Dediğinde yaşardı gözlerim. Ve ağlayarak

-Gidersen ölecekmiş gibi hissediyorum. Oksijende, su da gidecekmiş gibi.. Onlar yine de gitsin ama sen gitme olur mu?

Dediğimde beni bedeninden uzaklaştırdı ve gözlerime bakarak

-Hayatta kal.. Ne olursa olsun hayatta kalmak için savaş.

Dediğinde itiraz edeceğim an parmaklarını dudaklarıma bastırdı. Şefkatle dudaklarımı okşarken yavaşça alnımdan öptü. Derin bir nefes aldığında kapandı gözlerim. Sonrasında elimi sıkıca tutup

-Hadi..

Diye mırıldandı. Gölün yanına varmak için attığım her adımda bedenim yanıyordu sanki. Başlarda umursamadım. Sonra parmaklarımdan akan sıcaklığı hissettiğimde Aras'ta hissetmişti. Bana döndüğünde elimi çekmek istedim. İzin vermedi.. Yürümeye devam ettik.. Bedenimin sıcaklığı dağılmıştı. Ama bastığım her yerde uçuşmaya başlayan cisimler engellenemez bir olay gibiydi. Toprak, taşlar ve etrafta ne varsa herşey etrafıma toplanıyordu.. Mıknatıs gibiydim.. Gökyüzünün rengi değişmeye başladı.. Kırmızı bir huzme üzerimizi kapladığında gölün yanına varmıştık. Aras bana döndüğünde uzunca gözlerime baktı. Sonra şaşkın bir sesle

-Gözlerin...

Dediğinde anlamaya çalışarak bekledim. Aras hayranlıkla

-Daha önce hiç böyle bir mavi görmemiştim.

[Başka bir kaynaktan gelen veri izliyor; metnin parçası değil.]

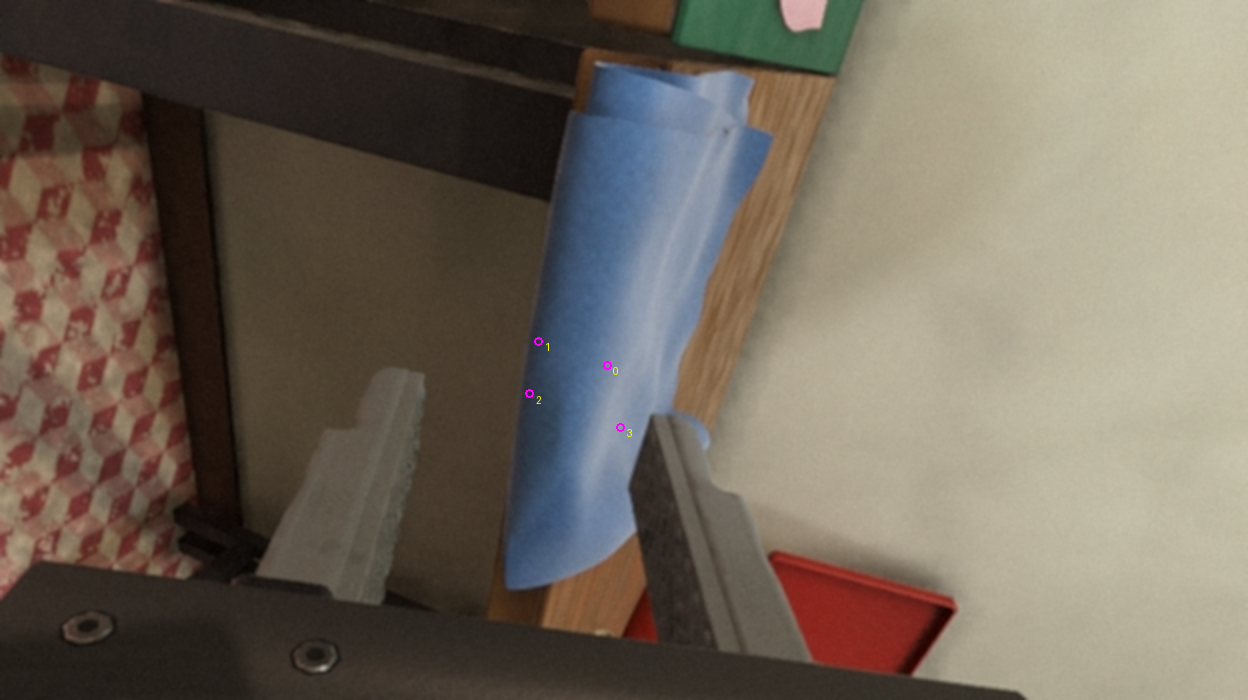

Dediğinde tebessüm ettim. Bir alkış sesi böldü.. Hızla sesin geldiği yöne döndüğümde içimde dehşetli bir korku patlaması yaşadım. Birinci dereceden akrabam, Aras'ın kabusu olan annesi ve etrafımıza toplanan diğer akbabalar.. Bu düşünce ürpermeme neden oldu. Akbaba leşler için beklerdi.. Zihnim bana kabus dolu oyunlar fısıldıyordu birkaç gündür.. Hızla düşüncelerimi savdım. Alkış tutan kişi annemdi. Alayla

-Çok romantik. Bölüyoruz ama bize ait bir şey vardı sizde.. Onu almaya geldik..

Dediğinde bize doğru yaklaşan bir kadın

-Ne tesadüf.. O halde iyi olan kazansın...

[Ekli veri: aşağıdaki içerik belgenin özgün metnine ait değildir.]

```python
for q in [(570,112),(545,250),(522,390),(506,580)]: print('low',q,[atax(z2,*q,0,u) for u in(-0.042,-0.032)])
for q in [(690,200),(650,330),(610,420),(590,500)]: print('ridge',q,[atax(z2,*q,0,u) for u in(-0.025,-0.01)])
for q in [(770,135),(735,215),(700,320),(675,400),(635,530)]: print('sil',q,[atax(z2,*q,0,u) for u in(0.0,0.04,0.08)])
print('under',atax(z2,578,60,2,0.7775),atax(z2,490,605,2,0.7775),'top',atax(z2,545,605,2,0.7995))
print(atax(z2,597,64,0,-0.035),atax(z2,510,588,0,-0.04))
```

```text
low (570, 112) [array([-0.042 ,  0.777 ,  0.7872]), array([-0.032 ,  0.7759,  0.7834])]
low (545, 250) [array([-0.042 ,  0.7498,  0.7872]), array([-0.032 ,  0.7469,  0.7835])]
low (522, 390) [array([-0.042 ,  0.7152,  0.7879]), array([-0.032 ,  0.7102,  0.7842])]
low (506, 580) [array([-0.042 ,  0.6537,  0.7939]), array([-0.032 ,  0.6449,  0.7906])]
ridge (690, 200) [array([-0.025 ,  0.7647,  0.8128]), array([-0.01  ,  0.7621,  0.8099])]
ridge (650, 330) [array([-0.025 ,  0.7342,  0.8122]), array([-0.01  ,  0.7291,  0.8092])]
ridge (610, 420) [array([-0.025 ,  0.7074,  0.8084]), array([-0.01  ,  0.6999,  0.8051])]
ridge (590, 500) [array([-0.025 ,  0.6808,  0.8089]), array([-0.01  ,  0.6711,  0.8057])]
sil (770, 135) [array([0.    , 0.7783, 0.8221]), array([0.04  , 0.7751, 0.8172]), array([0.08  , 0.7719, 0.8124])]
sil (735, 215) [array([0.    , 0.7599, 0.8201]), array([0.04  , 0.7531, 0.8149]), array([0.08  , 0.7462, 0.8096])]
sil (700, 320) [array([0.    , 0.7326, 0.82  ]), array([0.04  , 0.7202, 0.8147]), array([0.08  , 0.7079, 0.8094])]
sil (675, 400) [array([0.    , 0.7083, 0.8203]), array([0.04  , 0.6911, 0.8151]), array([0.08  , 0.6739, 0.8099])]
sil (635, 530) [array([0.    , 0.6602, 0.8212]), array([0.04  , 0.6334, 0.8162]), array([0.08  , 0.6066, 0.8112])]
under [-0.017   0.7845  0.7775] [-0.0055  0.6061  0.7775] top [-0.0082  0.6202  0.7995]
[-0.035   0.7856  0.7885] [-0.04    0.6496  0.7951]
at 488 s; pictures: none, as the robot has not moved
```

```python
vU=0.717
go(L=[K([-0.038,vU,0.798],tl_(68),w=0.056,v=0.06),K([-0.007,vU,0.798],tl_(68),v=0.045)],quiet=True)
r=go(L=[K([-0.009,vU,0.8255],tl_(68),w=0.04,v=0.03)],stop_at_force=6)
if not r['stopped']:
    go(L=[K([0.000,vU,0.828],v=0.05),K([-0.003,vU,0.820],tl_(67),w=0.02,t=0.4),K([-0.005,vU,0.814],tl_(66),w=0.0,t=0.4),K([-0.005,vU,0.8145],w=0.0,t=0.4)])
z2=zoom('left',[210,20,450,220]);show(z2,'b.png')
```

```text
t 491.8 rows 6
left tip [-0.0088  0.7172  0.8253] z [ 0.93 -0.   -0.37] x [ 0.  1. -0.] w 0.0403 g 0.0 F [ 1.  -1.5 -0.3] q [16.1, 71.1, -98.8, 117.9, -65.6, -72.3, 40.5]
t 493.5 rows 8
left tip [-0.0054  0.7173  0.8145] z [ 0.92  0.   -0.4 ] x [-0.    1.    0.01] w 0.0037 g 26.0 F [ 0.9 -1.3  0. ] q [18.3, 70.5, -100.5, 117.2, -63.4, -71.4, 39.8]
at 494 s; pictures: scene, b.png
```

Dediğinde bir anda elindeki enerji topunu bize attı. Müthiş bir refleksle bizi çevreleyen kalkanım enerji topunu kendisine geri gönderdi. Kadın yere düştüğünde geri kalanlardan gelen kıkırdamalar huzursuz olmama neden oluyordu. Elim kolyeye gitti. Aras'a döndüğümde oldukça sakin duruyordu. Ben telaşla

-Mıknatıs gibi hissediyorum..

Dediğimde sakince

-Enerjin çok ağır.. Samanyolu'nun öbür ucundan hissedilebilecek kadar.. Yerimizi bulmalarına şaşırmamalısın.

-Ne yapacağız?

Diye sordum korkuyla. Aras yaklaştı. Kolyeyi boynumdan çıkartabilmek için saçlarımı arkama aldı. Kolyeyi çıkarttığında boynumdan öptü uzunca. Sonra yanağımdan. Kokumu içine çekti.. Sonrasında güçsüz bir sesle

-Efsanenin son taşı Kayla..

Dedi gözlerime bakarak. Ve

-Gündüzün prensesi, gecenin prensi ve anahtar..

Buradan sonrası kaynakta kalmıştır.